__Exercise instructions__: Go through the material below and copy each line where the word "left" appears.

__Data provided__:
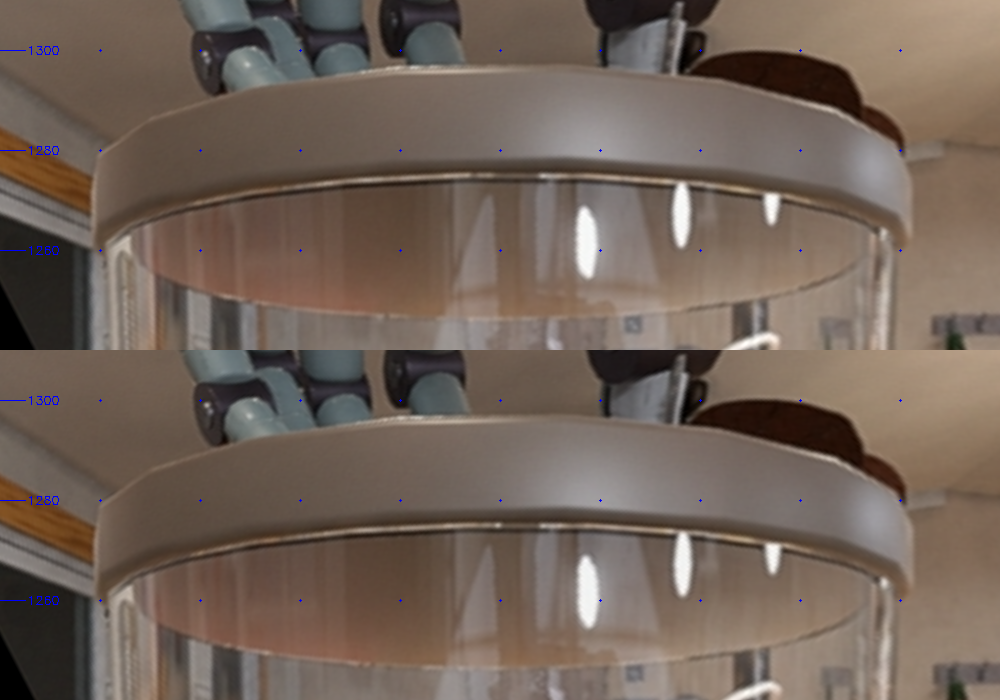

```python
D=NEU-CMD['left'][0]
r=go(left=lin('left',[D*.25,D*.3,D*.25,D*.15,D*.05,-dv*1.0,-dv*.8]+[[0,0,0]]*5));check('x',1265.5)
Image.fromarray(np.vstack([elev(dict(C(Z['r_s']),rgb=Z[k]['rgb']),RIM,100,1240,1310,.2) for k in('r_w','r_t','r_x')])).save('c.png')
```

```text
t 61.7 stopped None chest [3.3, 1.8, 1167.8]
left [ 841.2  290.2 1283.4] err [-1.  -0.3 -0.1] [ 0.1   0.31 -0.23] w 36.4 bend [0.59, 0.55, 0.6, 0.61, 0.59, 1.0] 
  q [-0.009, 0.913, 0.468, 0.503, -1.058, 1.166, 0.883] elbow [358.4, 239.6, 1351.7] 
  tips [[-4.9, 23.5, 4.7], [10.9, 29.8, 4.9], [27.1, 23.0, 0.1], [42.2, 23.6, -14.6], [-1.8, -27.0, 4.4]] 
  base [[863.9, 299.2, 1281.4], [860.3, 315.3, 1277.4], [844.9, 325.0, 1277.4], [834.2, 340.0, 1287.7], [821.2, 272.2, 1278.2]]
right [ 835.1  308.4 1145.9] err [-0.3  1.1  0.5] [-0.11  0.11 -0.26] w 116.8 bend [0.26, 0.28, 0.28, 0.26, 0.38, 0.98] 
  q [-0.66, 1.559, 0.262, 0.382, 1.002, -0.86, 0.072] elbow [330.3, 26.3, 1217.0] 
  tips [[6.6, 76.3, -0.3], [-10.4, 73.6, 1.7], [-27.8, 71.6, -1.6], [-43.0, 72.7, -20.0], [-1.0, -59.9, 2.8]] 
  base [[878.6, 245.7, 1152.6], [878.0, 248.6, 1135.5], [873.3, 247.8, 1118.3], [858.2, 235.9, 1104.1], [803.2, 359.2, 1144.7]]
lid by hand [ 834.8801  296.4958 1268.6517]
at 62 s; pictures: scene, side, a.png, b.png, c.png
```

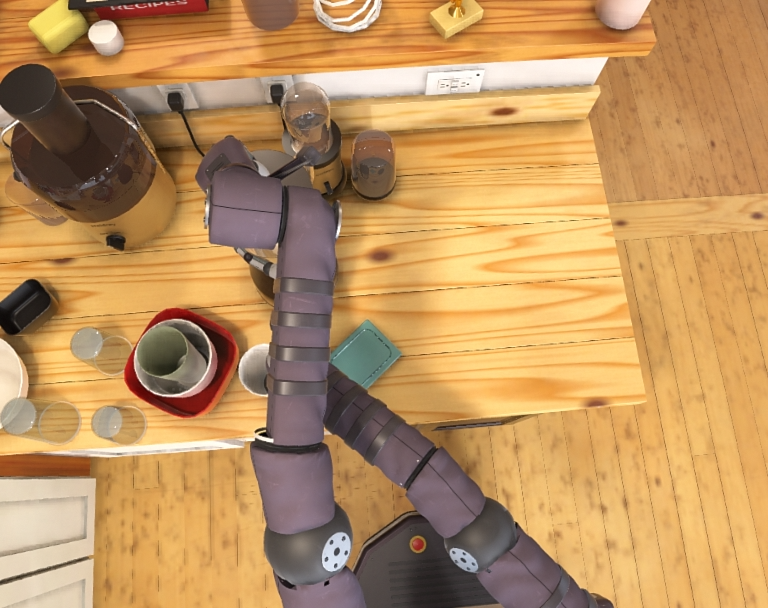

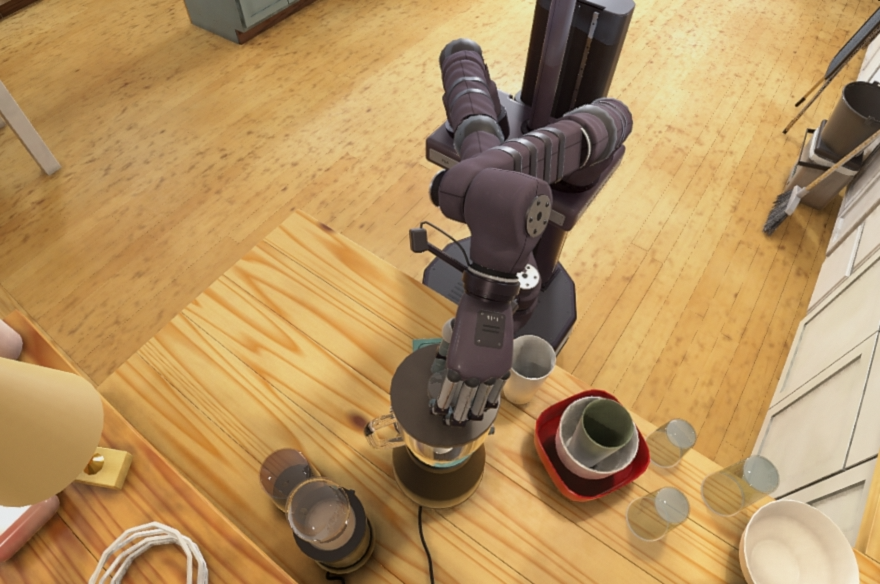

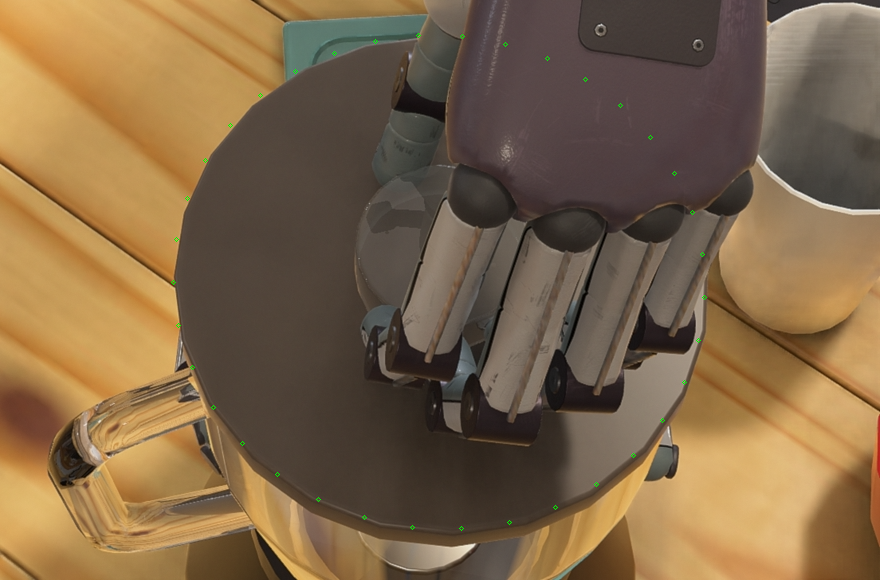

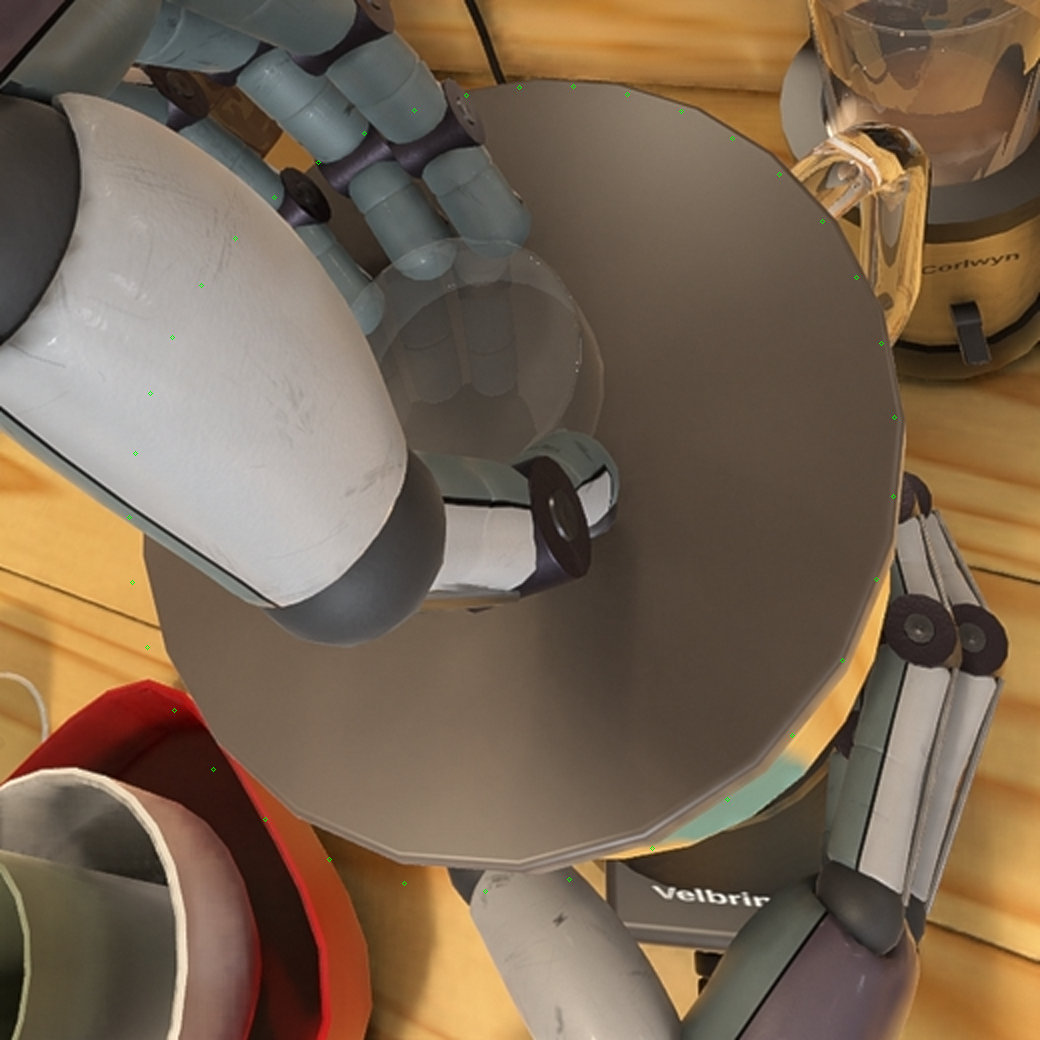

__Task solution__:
D=NEU-CMD['left'][0]
r=go(left=lin('left',[D*.25,D*.3,D*.25,D*.15,D*.05,-dv*1.0,-dv*.8]+[[0,0,0]]*5));check('x',1265.5)
left [ 841.2  290.2 1283.4] err [-1.  -0.3 -0.1] [ 0.1   0.31 -0.23] w 36.4 bend [0.59, 0.55, 0.6, 0.61, 0.59, 1.0] 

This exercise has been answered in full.